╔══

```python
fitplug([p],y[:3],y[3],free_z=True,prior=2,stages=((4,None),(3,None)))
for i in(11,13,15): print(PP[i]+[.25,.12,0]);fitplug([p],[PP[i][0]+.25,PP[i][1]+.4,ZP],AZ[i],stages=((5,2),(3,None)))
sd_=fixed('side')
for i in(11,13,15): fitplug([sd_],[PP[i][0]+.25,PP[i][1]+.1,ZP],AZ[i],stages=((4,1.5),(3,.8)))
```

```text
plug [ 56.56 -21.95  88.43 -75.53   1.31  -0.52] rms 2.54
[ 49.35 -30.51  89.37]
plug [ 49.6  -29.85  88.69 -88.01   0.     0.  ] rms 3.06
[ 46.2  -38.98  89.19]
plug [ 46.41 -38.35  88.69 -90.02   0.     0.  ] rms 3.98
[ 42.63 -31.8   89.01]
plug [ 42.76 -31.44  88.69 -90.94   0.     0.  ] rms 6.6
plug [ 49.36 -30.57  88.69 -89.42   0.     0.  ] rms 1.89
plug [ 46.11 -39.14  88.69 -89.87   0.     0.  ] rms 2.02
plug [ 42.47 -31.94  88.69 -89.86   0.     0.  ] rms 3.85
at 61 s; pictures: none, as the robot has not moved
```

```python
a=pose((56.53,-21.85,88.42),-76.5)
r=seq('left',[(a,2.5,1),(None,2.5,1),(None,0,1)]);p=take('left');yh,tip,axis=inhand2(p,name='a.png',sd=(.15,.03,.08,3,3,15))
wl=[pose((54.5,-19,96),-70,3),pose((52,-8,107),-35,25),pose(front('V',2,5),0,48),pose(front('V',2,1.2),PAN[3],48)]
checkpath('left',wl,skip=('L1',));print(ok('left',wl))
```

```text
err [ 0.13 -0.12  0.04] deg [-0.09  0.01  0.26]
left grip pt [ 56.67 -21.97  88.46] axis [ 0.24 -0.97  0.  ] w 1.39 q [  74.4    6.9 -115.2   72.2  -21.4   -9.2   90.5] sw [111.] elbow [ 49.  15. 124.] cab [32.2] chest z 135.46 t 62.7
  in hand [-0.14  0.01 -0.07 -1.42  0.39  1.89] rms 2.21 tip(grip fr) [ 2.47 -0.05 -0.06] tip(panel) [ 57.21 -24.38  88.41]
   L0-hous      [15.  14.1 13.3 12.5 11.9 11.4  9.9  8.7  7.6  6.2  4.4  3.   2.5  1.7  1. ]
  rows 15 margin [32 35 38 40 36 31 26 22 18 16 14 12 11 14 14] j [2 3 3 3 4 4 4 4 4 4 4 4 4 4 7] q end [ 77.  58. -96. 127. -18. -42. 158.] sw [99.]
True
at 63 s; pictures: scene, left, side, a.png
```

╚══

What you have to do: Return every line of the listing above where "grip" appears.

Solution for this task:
left grip pt [ 56.67 -21.97  88.46] axis [ 0.24 -0.97  0.  ] w 1.39 q [  74.4    6.9 -115.2   72.2  -21.4   -9.2   90.5] sw [111.] elbow [ 49.  15. 124.] cab [32.2] chest z 135.46 t 62.7
  in hand [-0.14  0.01 -0.07 -1.42  0.39  1.89] rms 2.21 tip(grip fr) [ 2.47 -0.05 -0.06] tip(panel) [ 57.21 -24.38  88.41]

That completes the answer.